Judas and the Black Messiah (2021): A Movie Review

“Those are not riots, those are rebellions.”

Judas and the Black Messiah is engaging and direct filmmaking. It moves at an exhilarating pace, with a great script that structures the narrative in a satisfying way, telling a story that pulls no punches and is energised by some great performances.

It is a story that is what it says it is. It means what it means on the surface. There are no hidden layers or subtextual meaning: just the straight depiction of events and cultural context around the Black Panther Party, a Chicago street gang (the "Crowns," fictionalised), and the FBI and Chicago Police Department of 1969 in the US.

It concerns the life of Fred Hampton, a young Black Panther who possibly had the potential to be the “black messiah” the US government feared emerging at that time. A leader who could unify and empower the black power movement, which they characterised as an extreme threat to national security.

This is a mode of storytelling that, done with quality, produces refreshing and engaging results. Which is exactly how I found the second feature-length film from Shaka King - whose debut was Newlyweeds (2013). Fast-paced, absorbing, and fresh. It is a movie that never apologises for showing, or dilutes, a perspective still divisive in US society today. Instead, it focuses on giving the viewer that perspective in a clear, dramatically rewarding fashion.

A primary narrative focus is on the manipulation of the political groups that formed within the black community at the time, and the (often violent) oppression of that community, by police and federal agents. This manipulation sowed distrust and created division within movements with the potential to effect change through methods that included violence.

Part of this involves, like in organised crime, turning activists facing jail time into informants — such as Bill O'Neil, the “Judas” of the movie’s title.
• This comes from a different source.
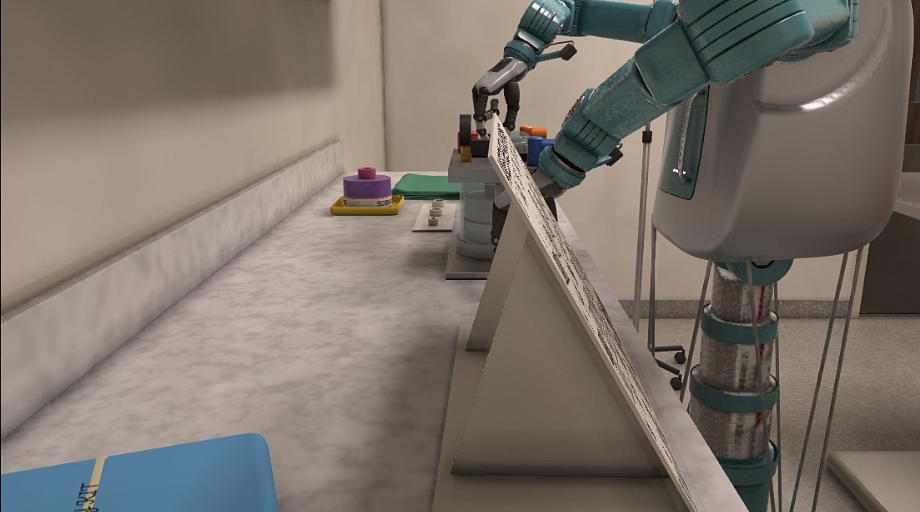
Clips of O'Neil in interview book-end the movie, connecting the drama to its nonfiction basis (and packing a punch in how it does it).
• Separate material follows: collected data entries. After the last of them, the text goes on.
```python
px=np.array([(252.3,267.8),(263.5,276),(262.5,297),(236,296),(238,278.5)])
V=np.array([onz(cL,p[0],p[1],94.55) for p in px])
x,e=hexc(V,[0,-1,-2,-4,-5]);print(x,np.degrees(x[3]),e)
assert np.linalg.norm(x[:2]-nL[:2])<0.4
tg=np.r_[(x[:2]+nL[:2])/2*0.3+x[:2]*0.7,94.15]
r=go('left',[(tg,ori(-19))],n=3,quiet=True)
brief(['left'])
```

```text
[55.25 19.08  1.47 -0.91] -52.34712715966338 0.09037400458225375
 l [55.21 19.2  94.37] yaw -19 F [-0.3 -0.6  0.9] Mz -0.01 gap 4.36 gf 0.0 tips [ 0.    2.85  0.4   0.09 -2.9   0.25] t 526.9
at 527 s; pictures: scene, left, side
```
O'Neil's story is put on screen for history to judge, which is what he says he wants in interview. The script gives a brief vantage from which you can see him as a victim, manipulated into a position he does not want to be in, but also gives a clear view onto the self-interested motives that put him in that position (avoiding prison, making money).
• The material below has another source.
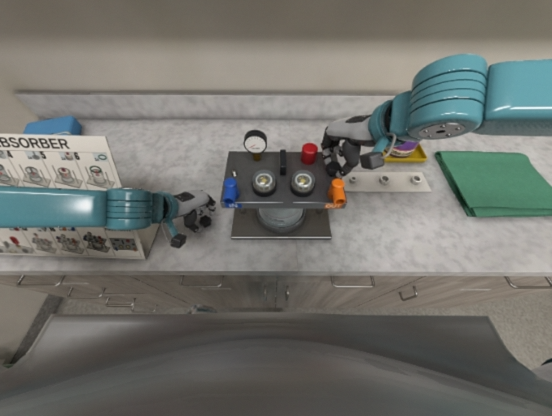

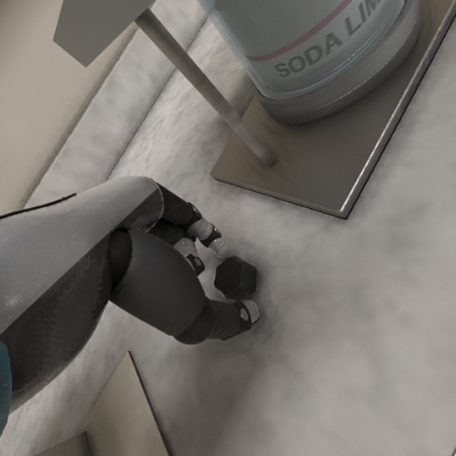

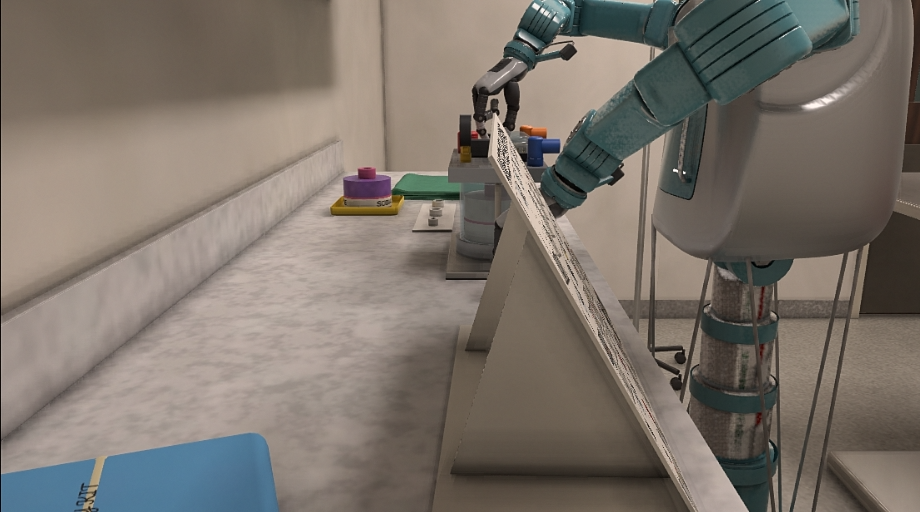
One of the big takeaways of the story is that the violence used by the Panthers and black power-oriented gangs, which could be brutal, could pale next to the violence inflicted on their members and the black community by the authorities. Not to mention the systemic oppression that created the conditions for such "rebellions, not riots" to arise in the first place.

Daniel Kaluuya (as Fred Hampton) and LaKeith Lee Stanfield (as Bill O'Neil) both turn in excellent performances. Kaluuya shows a captivating mix of toughness and moral conviction. It is a dynamic performance that turbo charges the movie. LaKeith captures the shame of betrayal and psychological captivity, but also the excitement-through-danger of O'Neil's nature and position. In a lesser role, Martin Sheen impresses playing a soft-spoken and slippery J. Edgar Hoover.

Perhaps the biggest surprise is that the movie has not been made until now. It is a terrific, charged-up and fast-moving, historical/biographical drama and (semi-fictional) document of political activism.